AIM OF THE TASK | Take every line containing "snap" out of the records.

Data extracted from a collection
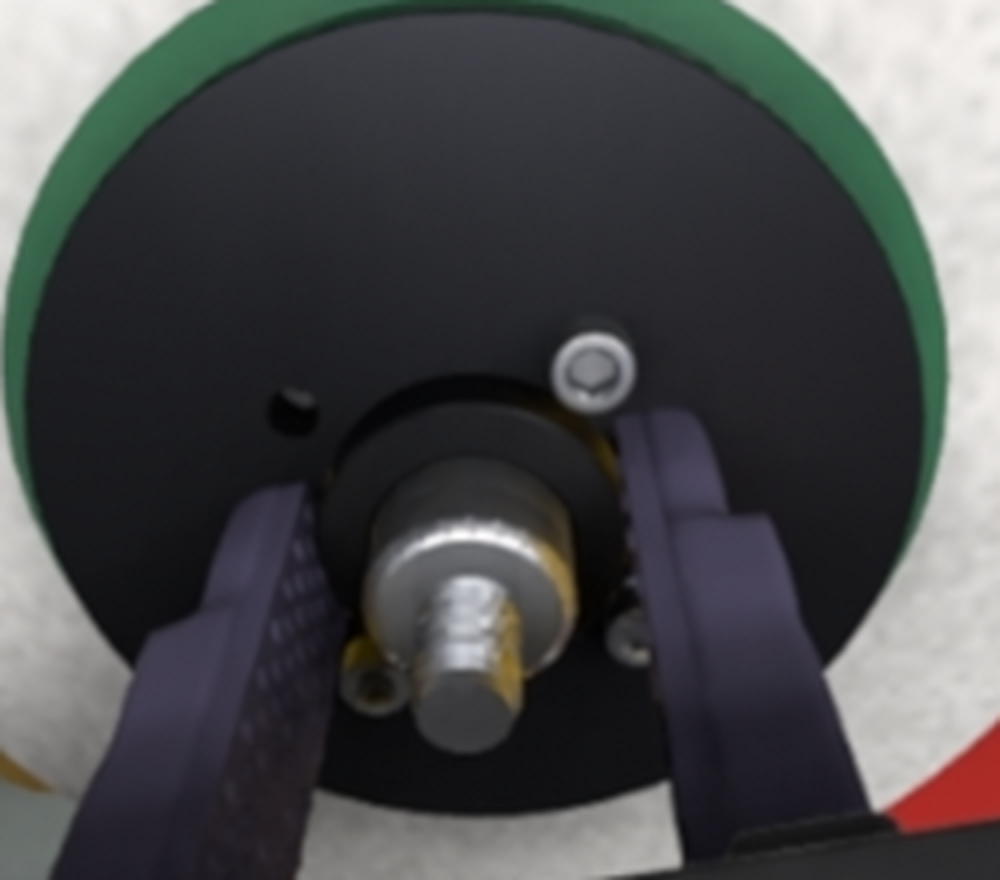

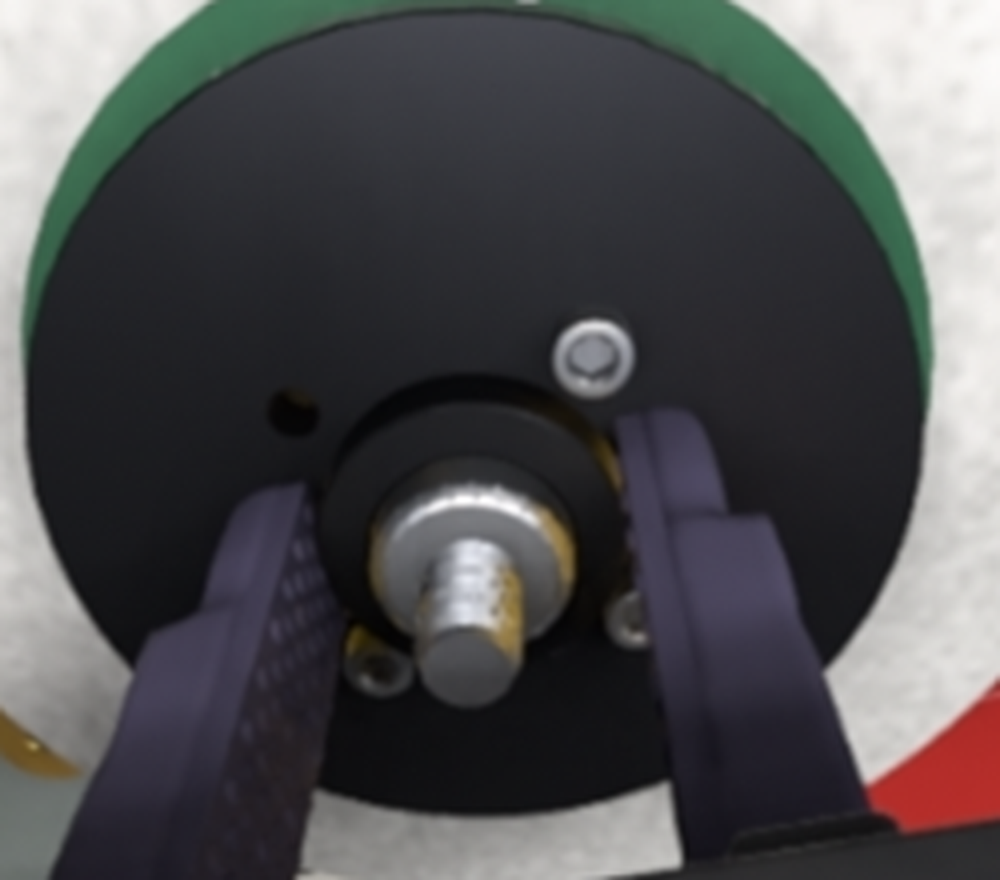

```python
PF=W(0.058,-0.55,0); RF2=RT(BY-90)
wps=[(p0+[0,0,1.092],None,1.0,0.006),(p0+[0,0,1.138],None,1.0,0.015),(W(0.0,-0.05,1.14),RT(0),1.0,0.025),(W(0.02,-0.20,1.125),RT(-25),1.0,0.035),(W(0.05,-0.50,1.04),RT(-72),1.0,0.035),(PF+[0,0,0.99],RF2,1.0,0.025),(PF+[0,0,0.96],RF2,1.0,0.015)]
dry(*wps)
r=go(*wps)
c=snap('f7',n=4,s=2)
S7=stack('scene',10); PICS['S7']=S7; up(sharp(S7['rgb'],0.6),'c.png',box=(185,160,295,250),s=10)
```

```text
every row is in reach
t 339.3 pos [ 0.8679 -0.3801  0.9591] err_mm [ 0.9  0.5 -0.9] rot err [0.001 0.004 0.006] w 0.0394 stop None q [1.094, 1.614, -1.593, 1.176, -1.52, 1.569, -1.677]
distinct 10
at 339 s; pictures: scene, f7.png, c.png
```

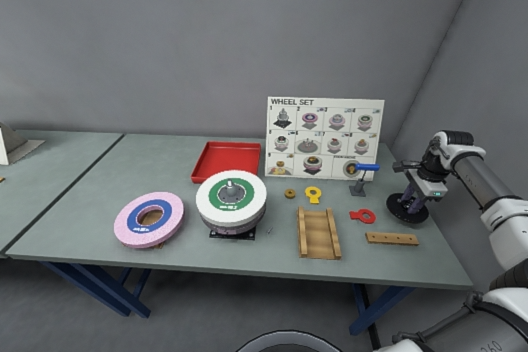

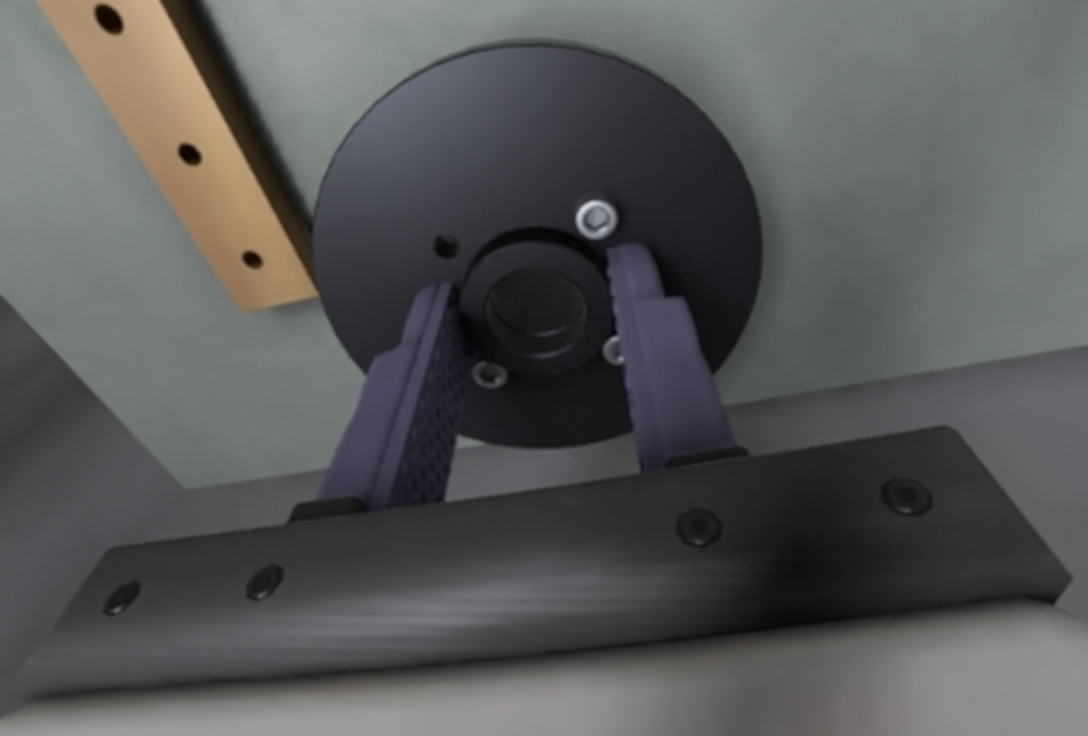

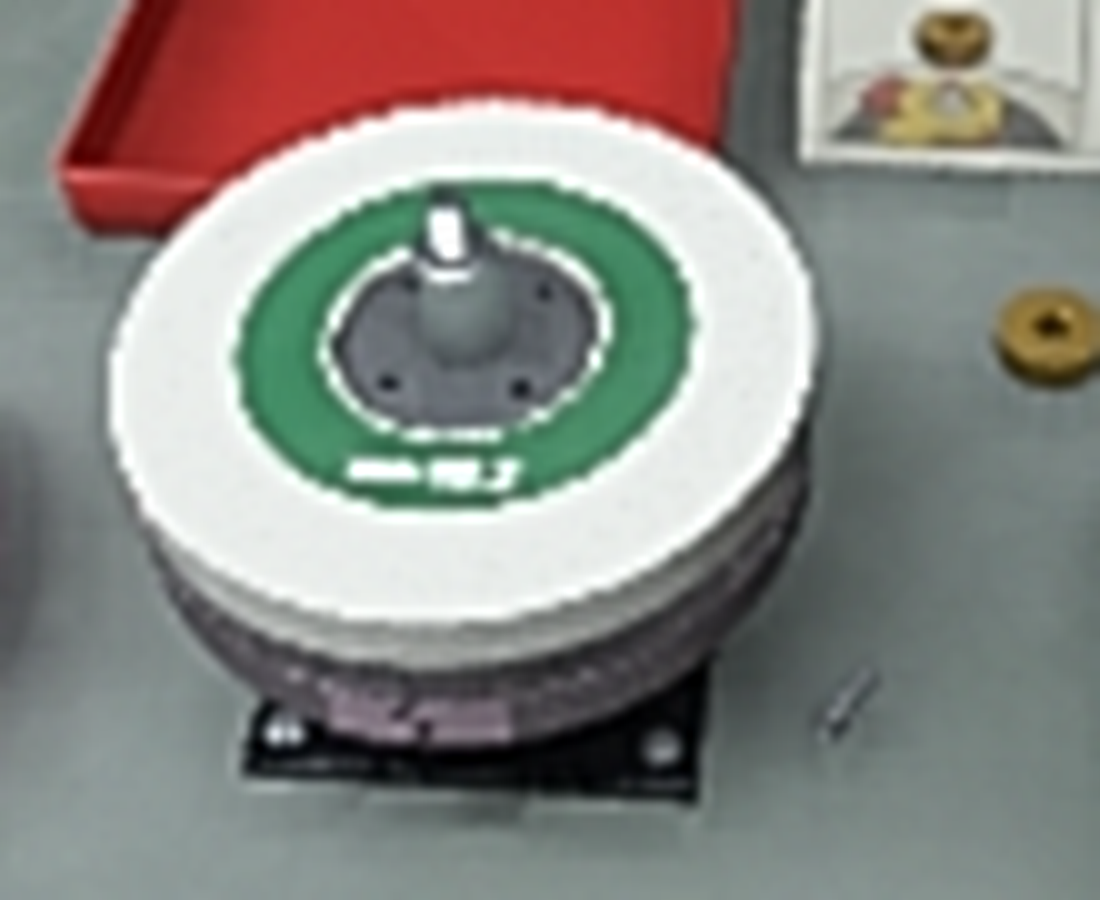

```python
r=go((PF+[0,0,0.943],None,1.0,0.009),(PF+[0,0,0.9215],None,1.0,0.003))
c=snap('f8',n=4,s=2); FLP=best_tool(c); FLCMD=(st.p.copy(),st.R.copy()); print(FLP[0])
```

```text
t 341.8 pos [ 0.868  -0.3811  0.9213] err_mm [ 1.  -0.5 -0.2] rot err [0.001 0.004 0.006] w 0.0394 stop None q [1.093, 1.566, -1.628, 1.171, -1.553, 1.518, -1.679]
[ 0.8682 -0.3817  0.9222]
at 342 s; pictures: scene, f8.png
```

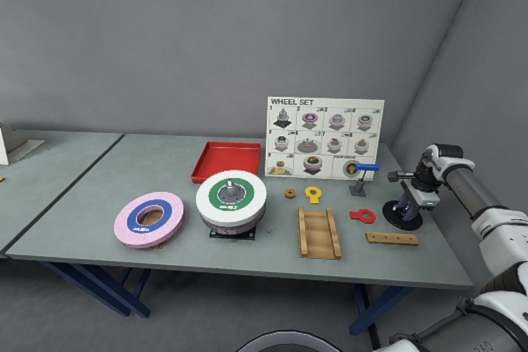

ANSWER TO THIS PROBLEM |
c=snap('f7',n=4,s=2)
c=snap('f8',n=4,s=2); FLP=best_tool(c); FLCMD=(st.p.copy(),st.R.copy()); print(FLP[0])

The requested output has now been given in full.